Jika tidak, jangan heran RS Swasta hanya jadi “showroom” alat bekas. Dan mutu layanan jadi korban berikutnya.
Dialog-4: Hanya Regulator?
Mandatory Konstitusi sudah tegas dengan
Pasal 28H ayat (1): “Setiap orang berhak memperoleh pelayanan kesehatan.” Juncto Pasal 34 ayat (3): “Negara bertanggung jawab atas fasilitas pelayanan kesehatan yang layak.”
Artinya, RS swasta anggota ARSSI adalah mitra abadi a.k.a sekutu loyal negara dalam memenuhi kewajiban konstitusional. Bukan sekadar penyedia jasa pasar. Tegaskan mandatory diikutkan JKN BPJS Kesehatan.
Maka, Negara harus aktif-positif untuk agenda konstitusional berikut ini:
(1) Top-Up Insentif a.k.a Reward untuk RS Swasta yang sanggup Kompetensi Tinggi.
(2) Beri tambahan dana untuk RS dengan teknologi tinggi dan dokter unggul.
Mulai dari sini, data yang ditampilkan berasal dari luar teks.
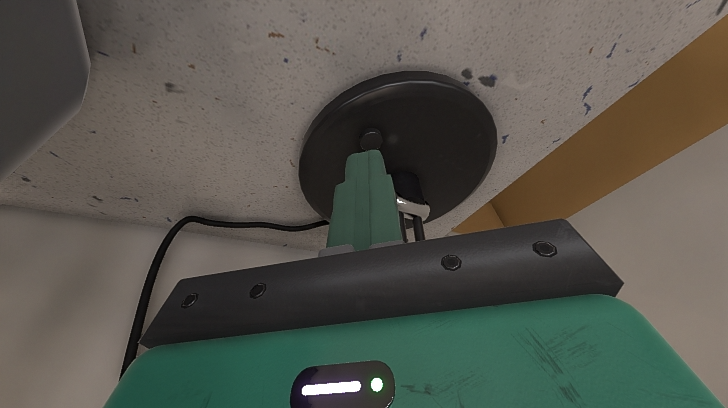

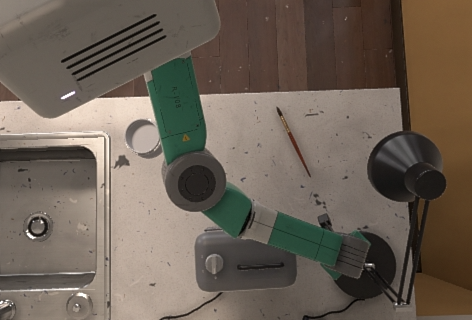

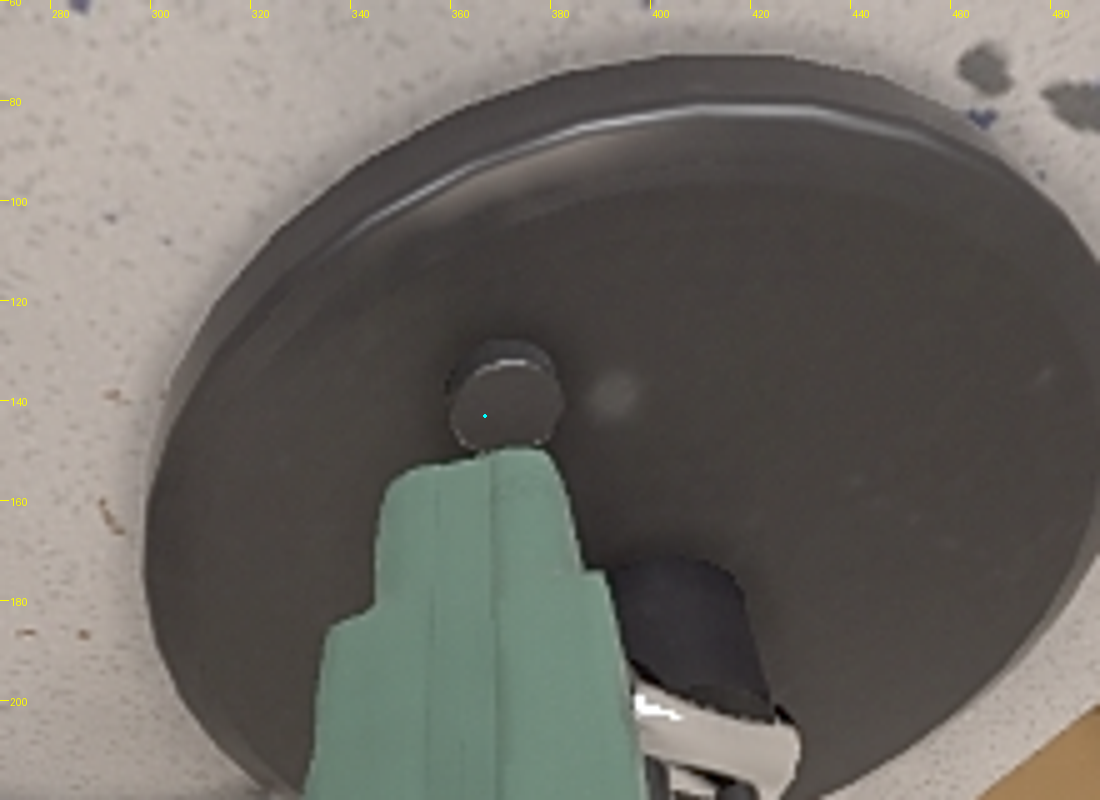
(3) Skema Aliansi RS Swasta – Pemerintah.
(4) RS Swasta bermitra dengan RS daerah untuk pelayanan bersama berbasis JKN.
(5) Tinjau terus proporsi layanan JKN vs layanan premium.
(6) Reformasi tarif jasa medis.
(7) Tetapkan tarif minimal nasional untuk dokter spesialis JKN sebagai pekerjaan dengan skill spesial yang kudu beda. Rujuk lah Putusan MK.
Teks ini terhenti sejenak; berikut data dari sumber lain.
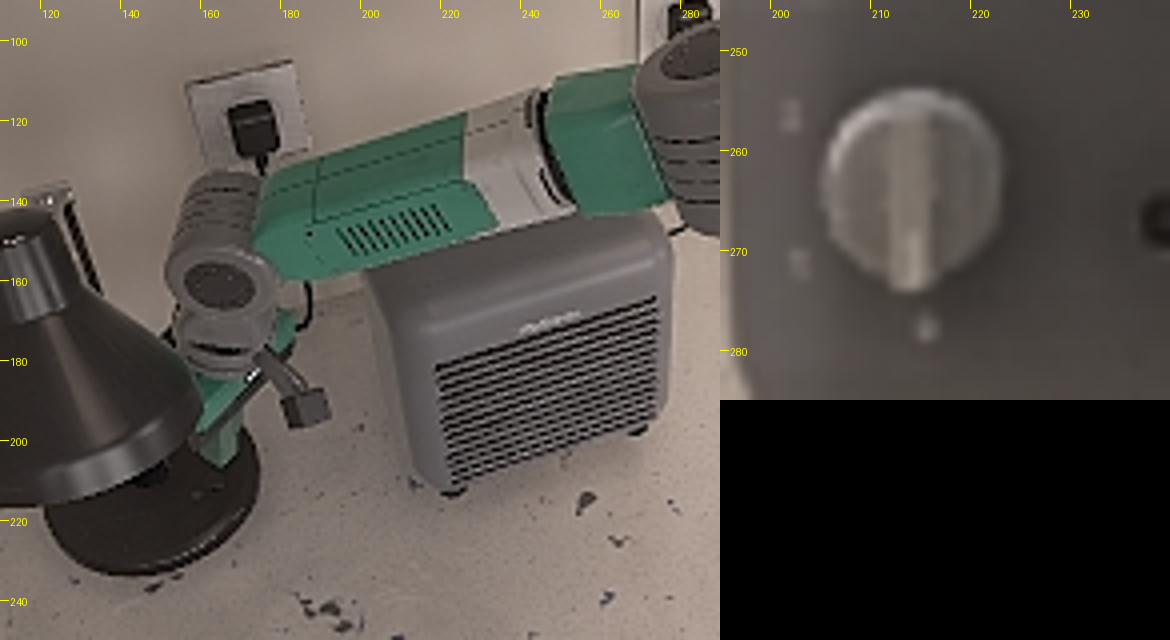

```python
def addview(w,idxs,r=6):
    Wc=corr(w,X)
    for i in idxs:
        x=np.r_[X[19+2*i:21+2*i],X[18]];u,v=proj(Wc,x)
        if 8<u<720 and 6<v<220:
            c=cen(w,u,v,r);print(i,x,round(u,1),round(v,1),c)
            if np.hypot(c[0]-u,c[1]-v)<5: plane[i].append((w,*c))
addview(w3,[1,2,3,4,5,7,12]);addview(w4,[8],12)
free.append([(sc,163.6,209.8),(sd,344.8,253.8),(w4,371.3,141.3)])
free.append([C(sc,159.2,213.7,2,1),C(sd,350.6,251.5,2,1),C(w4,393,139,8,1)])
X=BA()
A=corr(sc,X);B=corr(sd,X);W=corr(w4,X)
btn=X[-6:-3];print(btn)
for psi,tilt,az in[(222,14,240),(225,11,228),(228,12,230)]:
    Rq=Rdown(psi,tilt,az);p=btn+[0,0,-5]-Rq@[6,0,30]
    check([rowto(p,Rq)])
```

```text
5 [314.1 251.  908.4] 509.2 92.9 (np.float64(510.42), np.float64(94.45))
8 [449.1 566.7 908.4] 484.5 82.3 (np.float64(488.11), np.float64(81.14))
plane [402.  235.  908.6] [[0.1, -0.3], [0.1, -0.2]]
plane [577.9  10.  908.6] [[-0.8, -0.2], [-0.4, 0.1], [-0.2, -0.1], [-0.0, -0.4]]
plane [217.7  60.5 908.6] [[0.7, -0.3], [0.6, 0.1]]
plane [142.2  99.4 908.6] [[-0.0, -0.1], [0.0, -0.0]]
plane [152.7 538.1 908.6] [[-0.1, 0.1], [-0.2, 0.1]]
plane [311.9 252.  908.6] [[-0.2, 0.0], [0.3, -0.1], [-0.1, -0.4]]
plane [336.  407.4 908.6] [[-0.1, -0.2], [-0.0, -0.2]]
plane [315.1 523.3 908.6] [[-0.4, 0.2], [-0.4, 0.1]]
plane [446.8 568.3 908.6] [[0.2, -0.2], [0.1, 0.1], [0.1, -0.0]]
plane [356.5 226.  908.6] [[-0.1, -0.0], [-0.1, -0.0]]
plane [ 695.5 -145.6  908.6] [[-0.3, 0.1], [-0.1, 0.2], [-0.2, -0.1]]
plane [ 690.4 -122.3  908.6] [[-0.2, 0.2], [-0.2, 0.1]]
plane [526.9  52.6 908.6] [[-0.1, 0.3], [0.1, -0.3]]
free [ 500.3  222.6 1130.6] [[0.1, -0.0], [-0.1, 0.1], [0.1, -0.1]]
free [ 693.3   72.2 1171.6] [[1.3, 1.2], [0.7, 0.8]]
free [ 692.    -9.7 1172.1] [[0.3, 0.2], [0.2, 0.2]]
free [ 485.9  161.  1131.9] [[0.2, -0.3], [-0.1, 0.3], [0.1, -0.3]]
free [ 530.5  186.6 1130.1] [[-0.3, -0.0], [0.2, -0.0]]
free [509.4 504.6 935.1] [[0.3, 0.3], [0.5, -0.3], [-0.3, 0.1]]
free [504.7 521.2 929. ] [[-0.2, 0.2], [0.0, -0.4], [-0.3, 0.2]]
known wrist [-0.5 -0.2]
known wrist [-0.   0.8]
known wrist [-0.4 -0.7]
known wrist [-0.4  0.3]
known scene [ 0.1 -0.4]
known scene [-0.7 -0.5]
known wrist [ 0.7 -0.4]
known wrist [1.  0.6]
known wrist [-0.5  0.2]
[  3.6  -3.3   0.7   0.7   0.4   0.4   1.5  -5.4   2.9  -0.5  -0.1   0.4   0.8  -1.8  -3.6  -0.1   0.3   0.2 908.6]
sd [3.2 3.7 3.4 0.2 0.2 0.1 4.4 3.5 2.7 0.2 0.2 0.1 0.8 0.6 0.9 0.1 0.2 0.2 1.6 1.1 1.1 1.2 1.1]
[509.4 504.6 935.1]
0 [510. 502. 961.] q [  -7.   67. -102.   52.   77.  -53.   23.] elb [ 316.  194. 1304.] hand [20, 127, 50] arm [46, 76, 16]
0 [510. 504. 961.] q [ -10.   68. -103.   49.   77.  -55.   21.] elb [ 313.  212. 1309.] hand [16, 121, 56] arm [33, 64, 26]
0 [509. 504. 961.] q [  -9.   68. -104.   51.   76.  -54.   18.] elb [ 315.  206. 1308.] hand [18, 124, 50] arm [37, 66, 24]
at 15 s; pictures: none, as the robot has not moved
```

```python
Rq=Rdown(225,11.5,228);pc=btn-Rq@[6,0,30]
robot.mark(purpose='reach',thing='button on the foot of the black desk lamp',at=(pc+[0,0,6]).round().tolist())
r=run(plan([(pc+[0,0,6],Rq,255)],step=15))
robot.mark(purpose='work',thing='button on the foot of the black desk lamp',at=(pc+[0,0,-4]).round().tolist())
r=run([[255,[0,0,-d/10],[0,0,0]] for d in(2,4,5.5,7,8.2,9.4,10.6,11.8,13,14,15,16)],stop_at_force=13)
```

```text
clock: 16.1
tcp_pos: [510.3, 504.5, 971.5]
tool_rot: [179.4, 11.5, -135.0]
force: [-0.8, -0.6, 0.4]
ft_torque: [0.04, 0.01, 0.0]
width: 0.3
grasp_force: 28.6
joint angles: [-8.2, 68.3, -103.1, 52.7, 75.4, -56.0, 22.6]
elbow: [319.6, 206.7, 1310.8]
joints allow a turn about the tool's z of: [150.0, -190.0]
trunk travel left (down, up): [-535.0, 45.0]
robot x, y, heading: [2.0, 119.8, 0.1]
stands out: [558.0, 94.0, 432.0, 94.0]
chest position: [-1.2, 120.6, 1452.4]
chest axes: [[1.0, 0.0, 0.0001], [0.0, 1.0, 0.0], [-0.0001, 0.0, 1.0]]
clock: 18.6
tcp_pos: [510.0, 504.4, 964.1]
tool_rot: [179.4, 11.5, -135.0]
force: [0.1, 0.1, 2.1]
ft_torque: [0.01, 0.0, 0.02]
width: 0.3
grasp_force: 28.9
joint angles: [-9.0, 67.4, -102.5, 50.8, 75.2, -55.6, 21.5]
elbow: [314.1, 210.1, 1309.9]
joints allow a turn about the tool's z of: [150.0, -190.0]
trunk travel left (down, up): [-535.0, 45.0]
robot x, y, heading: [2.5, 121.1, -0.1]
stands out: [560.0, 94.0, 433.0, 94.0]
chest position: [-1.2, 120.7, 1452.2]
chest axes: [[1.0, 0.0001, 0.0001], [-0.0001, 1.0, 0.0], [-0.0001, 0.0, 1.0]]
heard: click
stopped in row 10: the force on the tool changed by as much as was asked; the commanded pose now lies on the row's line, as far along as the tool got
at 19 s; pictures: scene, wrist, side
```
(8) Jangan biarkan RS menentukan sendiri atas jasa profesi dokter dan tenaga kesehatan juga SDM Kesehatan lain, kudu ada kelayakan dan kepastian.
Epilog: Bukan Dagangan
Di ruang tunggu rumah sakit, pasien tidak peduli siapa pemiliknya—swasta, yayasan, atau negara. Yang mereka butuh hanyalah: sembuh, cepat, dan manusiawi.
Tapi hari ini, RS Swasta dibiarkan bertempur sendirian. Acap kali RS Swasta mitra BPJS Kes gegabah divonis Fraud versi kacamata kuda JKN tanpa pembelaan.
Tak bijak dan adil jika Dokter mengorbankan kompetensi demi bertahan. Pemerintah tutup akal tatkala diminta alat kesehatan mahal tak dibebani pajak barang mewah. Dan, paradoksnya kepada rakyat dijanjikan “gratis” yang semu, yang justru membuat “disrupsi” sistem dari dalam.
Jika negara terus abai, maka RS swasta akan jatuh. Dokter unggul akan pergi. Dan rakyat hanya akan punya pilihan: antre atau mati.
Negara harus memilih: tetap menyandera mutu demi angka statistik, atau menyelamatkan masa depan pelayanan kesehatan yang bermartabat.
Jika pidato Menteri dengan gagah mengumandangkan kompetensi global, itu butuh good will dan keberanian pimpinan nasional. Bukan mematok beleids mengarah over utilisasi. Bukan sekadar bersolek regulasi administratif, tapi keputusan politik strategis reformasi fiskal layanan kesehatan pro RS dan SDM Kesehatan yang tak difasitasi dan bahkan nyaris tanpa proteksi RS domestik khususnya RS soliter kecil yang berjuang menyelamatkan nyawa sendiri.
Untuk menyelamatkan nyawa rakyat, dan RS Swasta soliter itu negara tak boleh lah setengah hati. Negara bukan penjaga malam, namun negara melayani yang bukan hanya utak atik regulasi teknis dan mengatur prosedur, tarif dan koding INA CBGs. CITO, publik menanti “operasi besar” kebijakan strategis atas nama layanan publik kesehatan berbasis kompetensi yang berkeadilan. Karena layanan kesehatan rakyat amanat konstitusi, maka Presiden adalah “Captain of The Team”. Tabik.
(Adv. Muhammad JONI, SH. MH., Founder Perhimpunan Profesional Hukum dan Kesehatan Indonesia, Sekjen PP IKA USU).